If you know a longtime local resident who is LGBTQA and lived near Rondo Avenue or on Minneapolis’ northside during the 1930s-1960s, please contact me at [email protected].  I would love to include their stories in my upcoming book.


[i] Lawrence R. Broer and John D. Walther, editors. Dancing Fools and Weary Blues: The Great Escape of the Twenties (Bowling Green, OH: Bowling Green University Press, 1990)

[ii] Shane Vogel, The Scene of Harlem Cabaret: Race, Sexuality, Performance (Chicago: University of Chicago Press, 2009), 18-25

[iii] James F. Wilson, Bulldaggers, Pansies, and Chocolate Babies: Performance, Race, and Sexuality in the Harlem Renaissance (Ann Arbor, MI: The University of Michigan Press, 2010), 174

[iv] Wilson, 27

[v] Evelyn Fairbanks. Days of Rondo: A Warm Reminiscence of St. Paul’s Thriving Black Community in the 1930s and 1940s, (St. Paul: Minnesota Historical Society Press, 1990) page 153.

[vi] “Sissle and Blake at Metropolitan: ‘The Chocolate Dandies’ Latest of the Colored Musical Shows,” The Minneapolis Journal, February 23, 1924.

[vii] Nadine George-Graves, “The Chocolate Dandies,” Encyclopedia of the Harlem Renaissance (New York: Routledge, 2004), 223-224

[viii] Calvin F. Schmid, Social Saga of Two cities: An Ecological and Statistical Study of Social Trends in Minneapolis and St.

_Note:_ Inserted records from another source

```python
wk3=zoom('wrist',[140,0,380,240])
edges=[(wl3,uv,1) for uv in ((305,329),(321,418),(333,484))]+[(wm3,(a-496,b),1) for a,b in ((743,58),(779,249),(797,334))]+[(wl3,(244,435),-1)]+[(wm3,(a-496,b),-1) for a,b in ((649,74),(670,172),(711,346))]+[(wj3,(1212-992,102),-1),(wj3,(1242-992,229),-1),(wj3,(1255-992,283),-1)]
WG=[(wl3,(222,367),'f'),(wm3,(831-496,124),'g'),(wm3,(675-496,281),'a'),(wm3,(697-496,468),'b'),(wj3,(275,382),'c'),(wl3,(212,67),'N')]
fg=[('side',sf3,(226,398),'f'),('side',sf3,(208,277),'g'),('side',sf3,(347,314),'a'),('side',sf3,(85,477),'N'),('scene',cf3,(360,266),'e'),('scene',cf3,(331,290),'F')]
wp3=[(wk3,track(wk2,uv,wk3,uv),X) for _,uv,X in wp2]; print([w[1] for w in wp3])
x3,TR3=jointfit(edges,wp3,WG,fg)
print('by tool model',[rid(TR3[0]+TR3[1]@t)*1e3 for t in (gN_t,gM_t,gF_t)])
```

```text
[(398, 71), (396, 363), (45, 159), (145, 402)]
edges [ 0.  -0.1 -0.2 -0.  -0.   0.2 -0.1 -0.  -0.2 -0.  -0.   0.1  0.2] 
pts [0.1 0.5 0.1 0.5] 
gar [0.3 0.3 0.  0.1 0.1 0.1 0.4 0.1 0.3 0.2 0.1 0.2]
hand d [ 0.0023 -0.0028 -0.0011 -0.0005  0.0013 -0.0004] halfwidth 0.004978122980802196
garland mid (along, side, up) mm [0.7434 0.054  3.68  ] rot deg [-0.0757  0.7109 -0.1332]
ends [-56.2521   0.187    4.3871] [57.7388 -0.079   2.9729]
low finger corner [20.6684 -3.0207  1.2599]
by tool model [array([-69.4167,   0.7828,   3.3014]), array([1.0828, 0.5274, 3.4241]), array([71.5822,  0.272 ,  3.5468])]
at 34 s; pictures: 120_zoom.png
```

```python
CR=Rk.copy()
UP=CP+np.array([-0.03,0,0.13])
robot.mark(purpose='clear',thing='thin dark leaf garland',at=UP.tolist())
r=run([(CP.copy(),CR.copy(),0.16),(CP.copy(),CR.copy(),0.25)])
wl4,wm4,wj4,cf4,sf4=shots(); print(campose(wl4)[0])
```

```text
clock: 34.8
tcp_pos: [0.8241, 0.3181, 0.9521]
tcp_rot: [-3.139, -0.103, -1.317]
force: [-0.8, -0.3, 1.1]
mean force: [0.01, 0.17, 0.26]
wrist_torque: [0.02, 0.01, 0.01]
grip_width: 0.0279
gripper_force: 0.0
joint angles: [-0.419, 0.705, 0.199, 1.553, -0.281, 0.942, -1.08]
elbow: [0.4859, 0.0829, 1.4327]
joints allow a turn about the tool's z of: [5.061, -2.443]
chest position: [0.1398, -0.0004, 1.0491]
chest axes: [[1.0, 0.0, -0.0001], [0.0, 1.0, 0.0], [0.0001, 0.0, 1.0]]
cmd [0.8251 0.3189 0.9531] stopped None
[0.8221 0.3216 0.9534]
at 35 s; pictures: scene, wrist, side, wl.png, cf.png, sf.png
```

Paul (Minneapolis: The Minneapolis Council of Social Agencies, 1936) Chart 195

[ix] Calvin F. Schmid.  “Your Minneapolis: An Abstract of Social Saga of the Two Cities” (Minneapolis: Minneapolis council of Social Agencies, 1938), 41

[x] Of course, this is a suggestion.  Take a close look at Latifa’s costume and bawdy performance, and then take a look at photos of Rainey in action.  The similarity is unmistakable.